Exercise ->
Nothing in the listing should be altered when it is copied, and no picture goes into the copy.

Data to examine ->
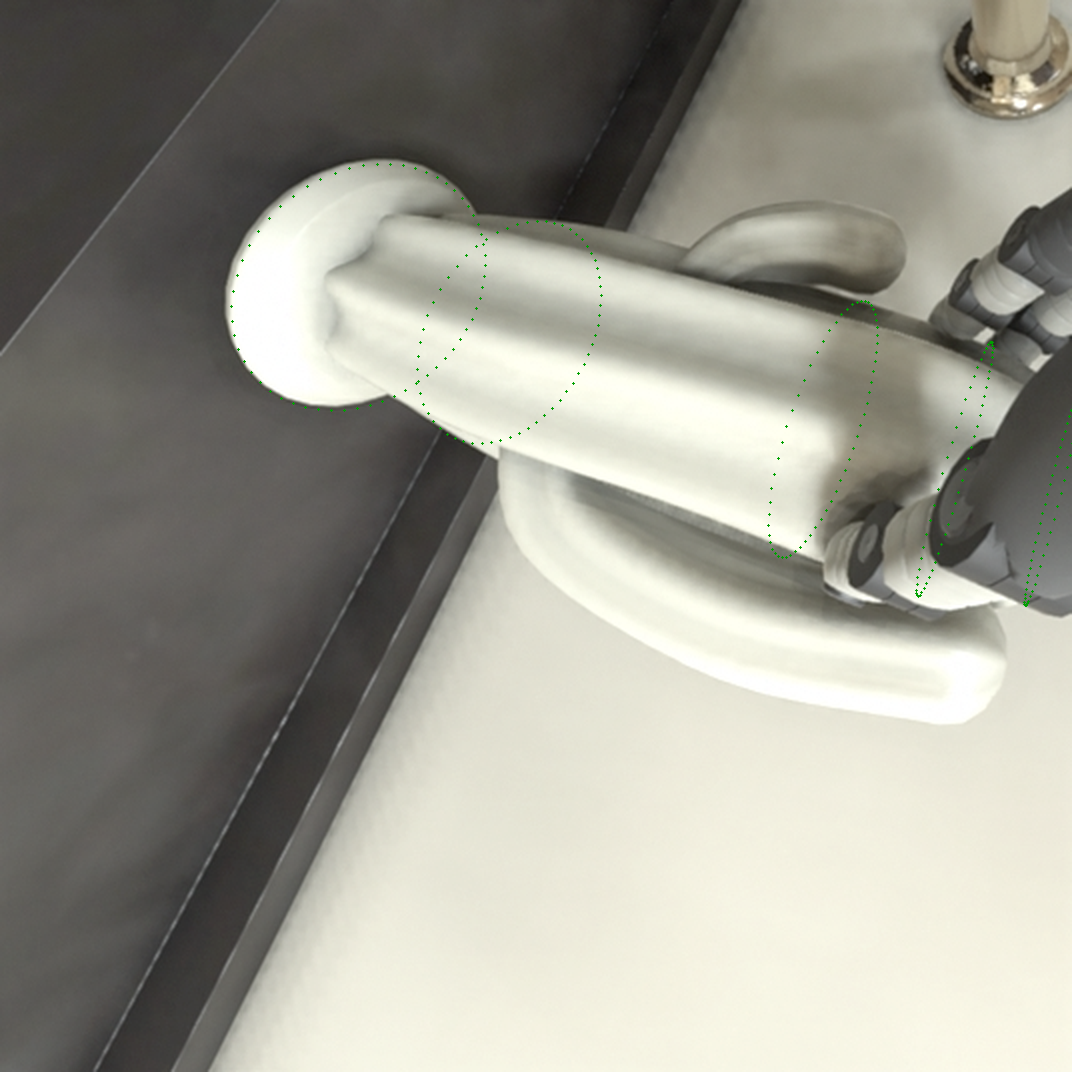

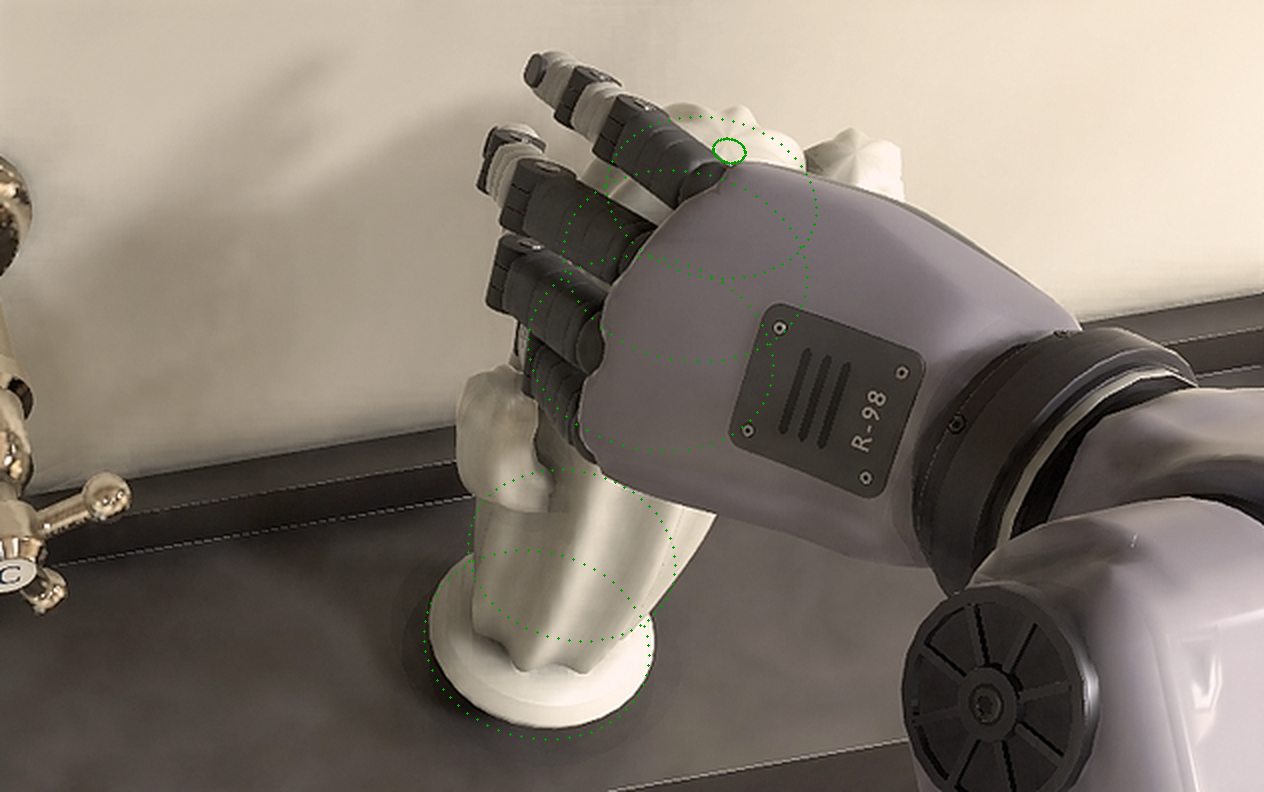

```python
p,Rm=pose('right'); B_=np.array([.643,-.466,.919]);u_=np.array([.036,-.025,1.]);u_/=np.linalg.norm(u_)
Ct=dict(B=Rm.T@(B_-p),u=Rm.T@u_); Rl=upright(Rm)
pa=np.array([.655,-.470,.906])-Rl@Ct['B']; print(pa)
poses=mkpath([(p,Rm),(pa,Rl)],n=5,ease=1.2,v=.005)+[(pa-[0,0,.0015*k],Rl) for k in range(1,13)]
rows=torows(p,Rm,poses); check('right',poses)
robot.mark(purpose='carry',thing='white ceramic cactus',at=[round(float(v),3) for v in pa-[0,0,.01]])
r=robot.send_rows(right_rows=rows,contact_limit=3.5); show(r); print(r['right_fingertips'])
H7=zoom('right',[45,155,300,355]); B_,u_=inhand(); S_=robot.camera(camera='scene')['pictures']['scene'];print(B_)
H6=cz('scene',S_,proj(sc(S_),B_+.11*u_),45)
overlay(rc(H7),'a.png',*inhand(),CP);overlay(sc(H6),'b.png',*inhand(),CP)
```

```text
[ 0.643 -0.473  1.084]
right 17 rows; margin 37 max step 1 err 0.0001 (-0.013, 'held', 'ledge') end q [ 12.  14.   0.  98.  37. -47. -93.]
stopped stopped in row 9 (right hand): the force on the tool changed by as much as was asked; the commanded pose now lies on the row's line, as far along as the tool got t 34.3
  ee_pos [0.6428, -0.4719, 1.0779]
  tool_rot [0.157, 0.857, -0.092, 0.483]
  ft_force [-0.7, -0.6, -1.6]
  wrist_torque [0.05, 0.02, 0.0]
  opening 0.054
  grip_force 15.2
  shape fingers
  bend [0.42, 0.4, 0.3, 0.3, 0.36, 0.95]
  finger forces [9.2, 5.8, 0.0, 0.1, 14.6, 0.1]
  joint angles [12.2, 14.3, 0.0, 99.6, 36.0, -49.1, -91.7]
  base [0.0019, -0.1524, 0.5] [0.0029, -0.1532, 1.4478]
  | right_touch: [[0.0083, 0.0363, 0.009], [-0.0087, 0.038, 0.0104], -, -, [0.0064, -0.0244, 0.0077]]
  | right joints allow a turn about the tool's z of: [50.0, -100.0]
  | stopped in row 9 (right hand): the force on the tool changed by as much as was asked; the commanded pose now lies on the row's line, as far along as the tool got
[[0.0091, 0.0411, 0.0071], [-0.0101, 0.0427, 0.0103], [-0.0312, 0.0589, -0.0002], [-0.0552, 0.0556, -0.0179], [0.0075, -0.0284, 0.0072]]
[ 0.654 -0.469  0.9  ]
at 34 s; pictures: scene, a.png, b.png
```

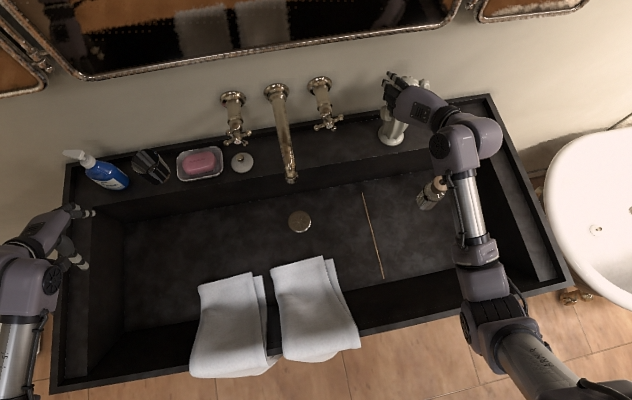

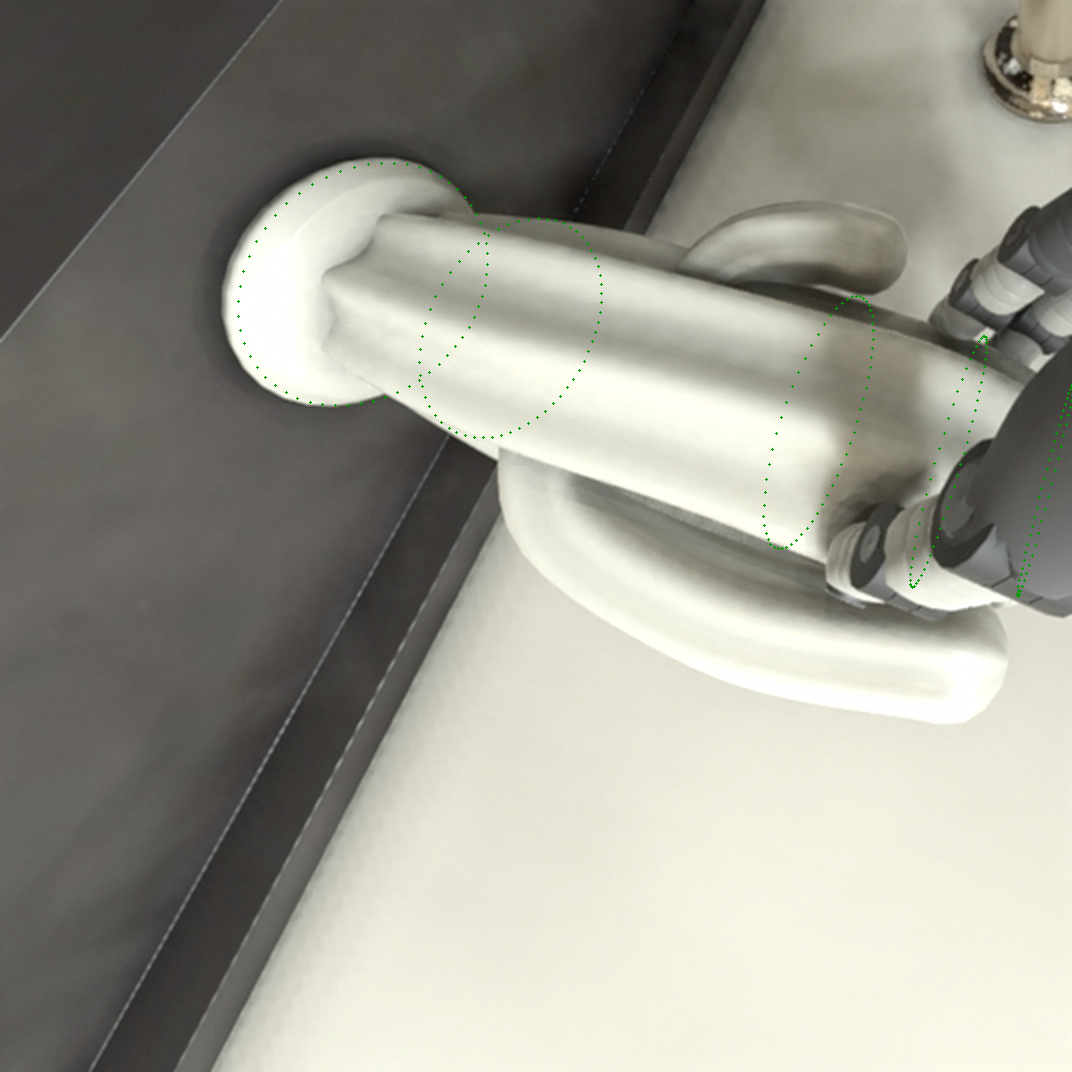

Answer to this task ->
```python
p,Rm=pose('right'); B_=np.array([.643,-.466,.919]);u_=np.array([.036,-.025,1.]);u_/=np.linalg.norm(u_)
Ct=dict(B=Rm.T@(B_-p),u=Rm.T@u_); Rl=upright(Rm)
pa=np.array([.655,-.470,.906])-Rl@Ct['B']; print(pa)
poses=mkpath([(p,Rm),(pa,Rl)],n=5,ease=1.2,v=.005)+[(pa-[0,0,.0015*k],Rl) for k in range(1,13)]
rows=torows(p,Rm,poses); check('right',poses)
robot.mark(purpose='carry',thing='white ceramic cactus',at=[round(float(v),3) for v in pa-[0,0,.01]])
r=robot.send_rows(right_rows=rows,contact_limit=3.5); show(r); print(r['right_fingertips'])
H7=zoom('right',[45,155,300,355]); B_,u_=inhand(); S_=robot.camera(camera='scene')['pictures']['scene'];print(B_)
H6=cz('scene',S_,proj(sc(S_),B_+.11*u_),45)
overlay(rc(H7),'a.png',*inhand(),CP);overlay(sc(H6),'b.png',*inhand(),CP)
```

```text
[ 0.643 -0.473  1.084]
right 17 rows; margin 37 max step 1 err 0.0001 (-0.013, 'held', 'ledge') end q [ 12.  14.   0.  98.  37. -47. -93.]
stopped stopped in row 9 (right hand): the force on the tool changed by as much as was asked; the commanded pose now lies on the row's line, as far along as the tool got t 34.3
  ee_pos [0.6428, -0.4719, 1.0779]
  tool_rot [0.157, 0.857, -0.092, 0.483]
  ft_force [-0.7, -0.6, -1.6]
  wrist_torque [0.05, 0.02, 0.0]
  opening 0.054
  grip_force 15.2
  shape fingers
  bend [0.42, 0.4, 0.3, 0.3, 0.36, 0.95]
  finger forces [9.2, 5.8, 0.0, 0.1, 14.6, 0.1]
  joint angles [12.2, 14.3, 0.0, 99.6, 36.0, -49.1, -91.7]
  base [0.0019, -0.1524, 0.5] [0.0029, -0.1532, 1.4478]
  | right_touch: [[0.0083, 0.0363, 0.009], [-0.0087, 0.038, 0.0104], -, -, [0.0064, -0.0244, 0.0077]]
  | right joints allow a turn about the tool's z of: [50.0, -100.0]
  | stopped in row 9 (right hand): the force on the tool changed by as much as was asked; the commanded pose now lies on the row's line, as far along as the tool got
[[0.0091, 0.0411, 0.0071], [-0.0101, 0.0427, 0.0103], [-0.0312, 0.0589, -0.0002], [-0.0552, 0.0556, -0.0179], [0.0075, -0.0284, 0.0072]]
[ 0.654 -0.469  0.9  ]
at 34 s; pictures: scene, a.png, b.png
```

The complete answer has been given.